— Эй, служба, — взмолился я, когда меня неаккуратно приложили к дереву, — я сам могу идти, и вам сподручней будет и мне меньше на пути деревьев встретится.
— Ты смотри Архип, — хохотнул один, — а малой-то дело говорит.
— А ну как в бега подастся? — Тут же возразил второй.
— С чего мне в бега? — Встрял в их разговор. — Вины за мной никакой нет, а кабы была, сразу бы в путы велели брать.
— Ладно, шагай сам, — разрешил мне первый, и хотя второй что-то недовольно пробурчал, за шкирку больше никто не хватал.
Идти пришлось недолго, до места, где разместился Раевский, всего две сотни шагов. А там меня поставили позади толпы генералов и их свиты, естественно, что из-за этих расфуфыренных индюков мне ничего видно не было.
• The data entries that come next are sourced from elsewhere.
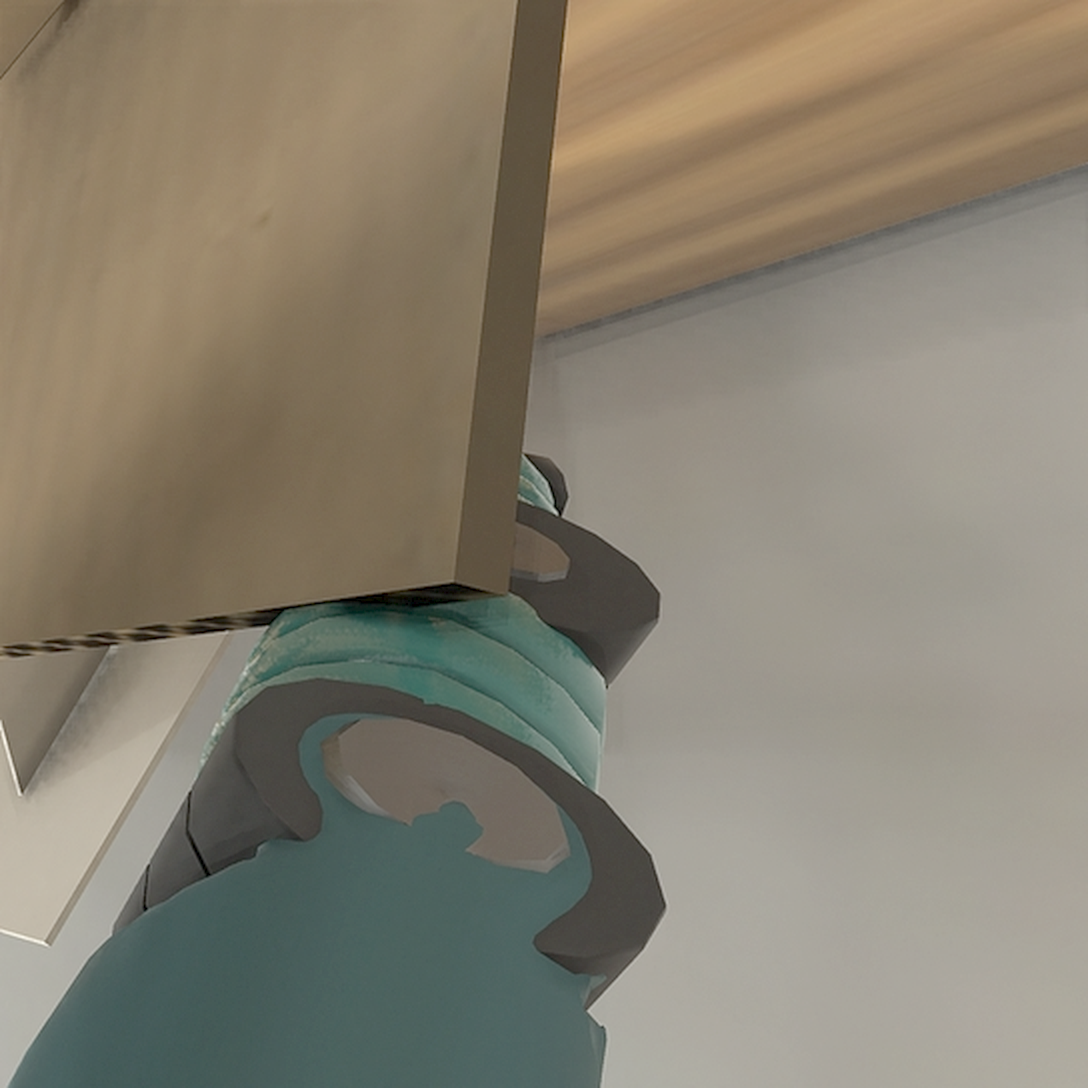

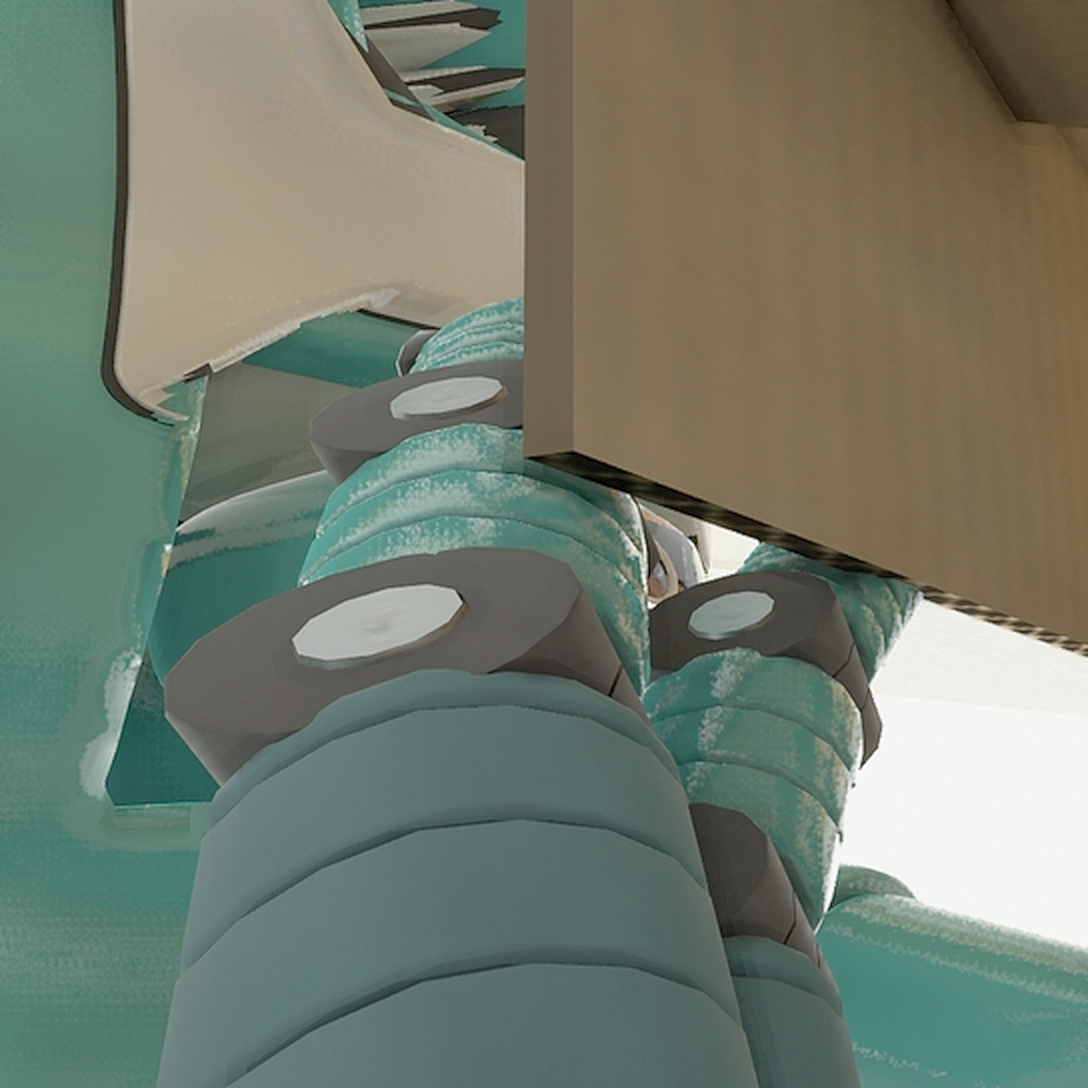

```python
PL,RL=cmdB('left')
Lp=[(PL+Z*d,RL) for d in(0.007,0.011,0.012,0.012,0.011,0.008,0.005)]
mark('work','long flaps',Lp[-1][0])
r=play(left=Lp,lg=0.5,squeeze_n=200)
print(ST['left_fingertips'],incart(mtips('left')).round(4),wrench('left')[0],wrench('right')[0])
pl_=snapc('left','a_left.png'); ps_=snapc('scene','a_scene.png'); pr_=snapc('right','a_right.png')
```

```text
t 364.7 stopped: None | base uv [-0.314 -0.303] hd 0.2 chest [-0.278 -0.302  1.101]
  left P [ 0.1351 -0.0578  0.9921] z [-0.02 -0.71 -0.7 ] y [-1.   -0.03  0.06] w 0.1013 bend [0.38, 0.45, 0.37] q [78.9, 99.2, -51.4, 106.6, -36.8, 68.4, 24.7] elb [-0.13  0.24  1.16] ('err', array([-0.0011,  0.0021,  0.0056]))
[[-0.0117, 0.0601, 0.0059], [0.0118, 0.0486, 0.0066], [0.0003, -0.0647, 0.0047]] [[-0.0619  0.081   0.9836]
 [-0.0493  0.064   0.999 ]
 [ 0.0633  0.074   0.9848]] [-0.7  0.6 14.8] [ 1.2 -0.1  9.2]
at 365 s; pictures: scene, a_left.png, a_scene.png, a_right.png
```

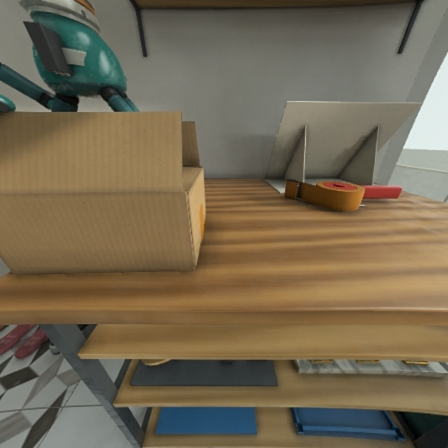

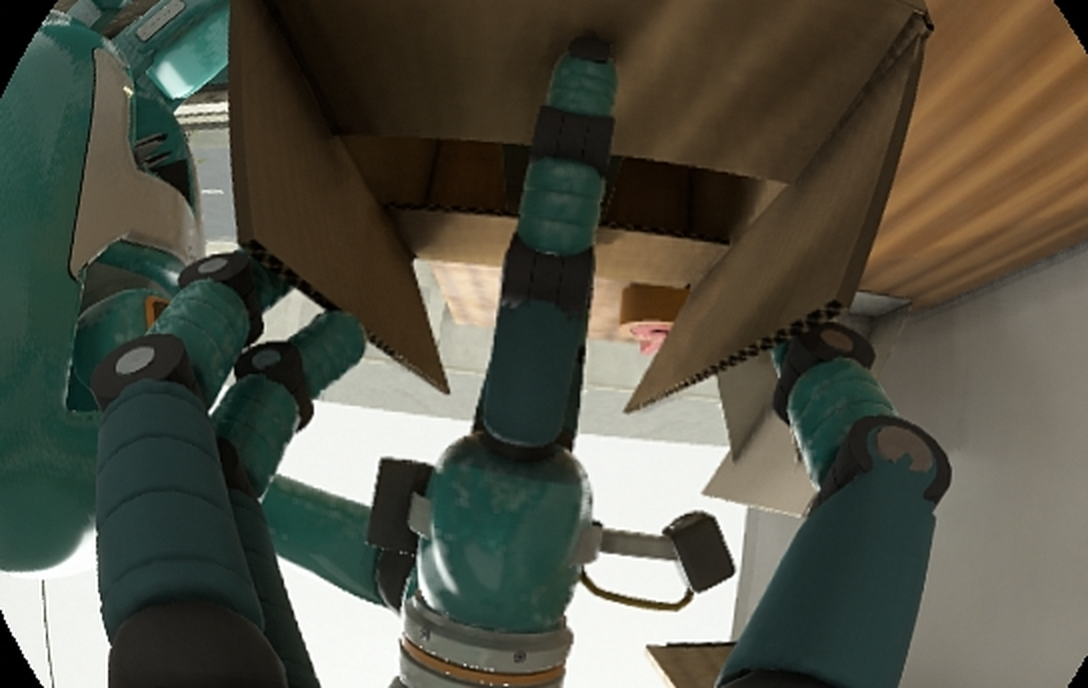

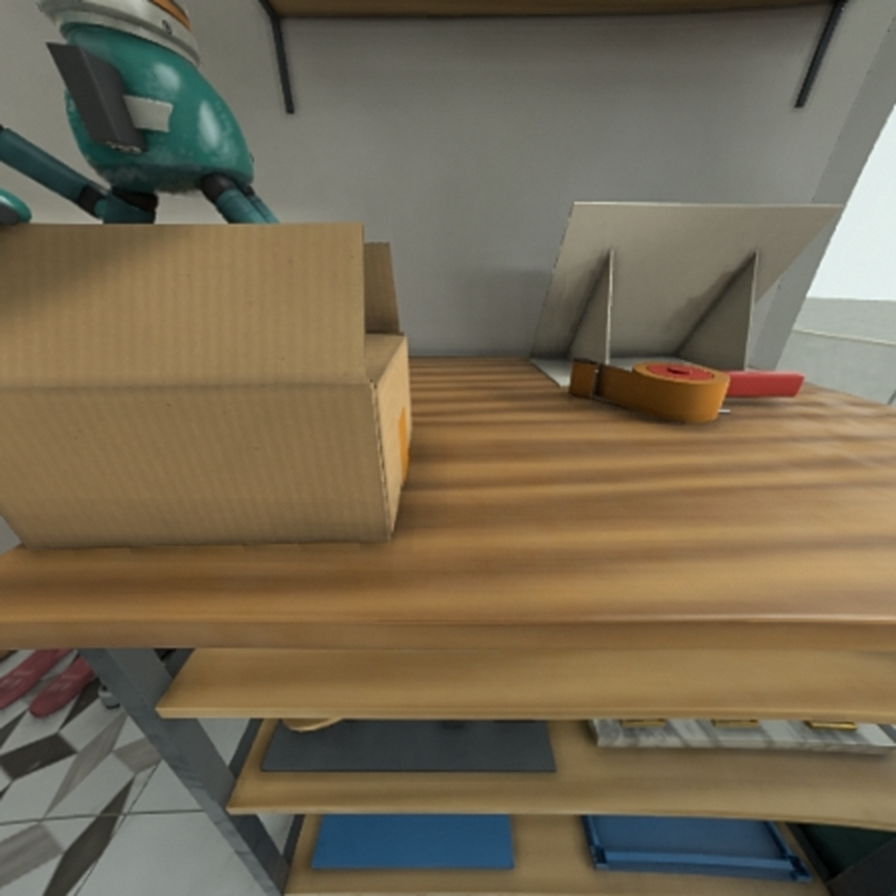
Однако мой чуткий слух уловил голос Петра, значит, царь здесь и его заинтересовали наши чугунные болванки.
— Ваську привели? — Уловил я его вопрос.
Пускать выяснение этого вопроса на самотек я не стал и громко крикнул:
— Здесь я, государь.
«Стадо» индюков мгновенно расступилась.
— А ну давай сюда, — махнул рукой Петр и когда я подошел он продолжил, — то, что ржа чугун сильно не проела, вижу, а вот запальный канал все же почти прогорел.
— Прогорел, — согласился я, — а за сколько выстрелов прогорает канал у бронзовой пушки?
Петр повернулся к Крагге.
— После трех сотен выстрелов, — выдал справку полковник.
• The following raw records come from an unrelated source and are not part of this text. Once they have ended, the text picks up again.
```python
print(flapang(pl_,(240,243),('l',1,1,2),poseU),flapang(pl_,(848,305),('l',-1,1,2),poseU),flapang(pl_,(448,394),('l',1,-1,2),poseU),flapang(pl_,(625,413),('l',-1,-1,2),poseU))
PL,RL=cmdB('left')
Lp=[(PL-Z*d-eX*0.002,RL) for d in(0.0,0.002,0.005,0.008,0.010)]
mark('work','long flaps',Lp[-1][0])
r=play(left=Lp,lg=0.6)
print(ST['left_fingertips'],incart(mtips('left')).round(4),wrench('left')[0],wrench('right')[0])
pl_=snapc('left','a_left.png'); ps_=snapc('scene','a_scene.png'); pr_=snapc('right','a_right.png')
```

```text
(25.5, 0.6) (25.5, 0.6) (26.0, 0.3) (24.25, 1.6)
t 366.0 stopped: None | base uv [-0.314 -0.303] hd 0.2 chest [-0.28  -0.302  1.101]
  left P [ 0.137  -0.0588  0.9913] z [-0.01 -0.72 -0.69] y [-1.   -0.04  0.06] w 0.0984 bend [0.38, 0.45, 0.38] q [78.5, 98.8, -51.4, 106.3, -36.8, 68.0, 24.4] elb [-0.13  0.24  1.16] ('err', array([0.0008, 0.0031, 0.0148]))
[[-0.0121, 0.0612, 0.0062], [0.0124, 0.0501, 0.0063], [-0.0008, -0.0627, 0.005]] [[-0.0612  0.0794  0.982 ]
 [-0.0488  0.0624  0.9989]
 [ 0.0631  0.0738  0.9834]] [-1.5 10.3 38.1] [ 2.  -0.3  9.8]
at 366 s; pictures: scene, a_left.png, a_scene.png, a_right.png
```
— А сколько было сделано выстрелов из этого орудия? — Тут же повернулся царь к Раевскому.
— Больше трех сотен, государь.
— Три сотни выстрелов за два дня боя с одной пушки? — Хмыкнул царь. — Где же мне на такую войну пороха набрать? Да и не только порох нужен, может ты чего, Васька, присоветуешь? Чего там для войны еще потребно?
— Ты извини государь, но слышал я, что кто-то из великих сказал: для войны нужны всего три вещи, — тут я сделал небольшую паузу, чтобы люди могли акцентировать внимание, — деньги, деньги и еще раз деньги.
Петр некоторое время смотрел на меня, осознавая сказанное, потом неуверенно хохотнул, а через пару секунд стал безудержно хохотать:
— Вот же сказал стервец, — вытирал он выступившие слезы, — и ведь не поспоришь.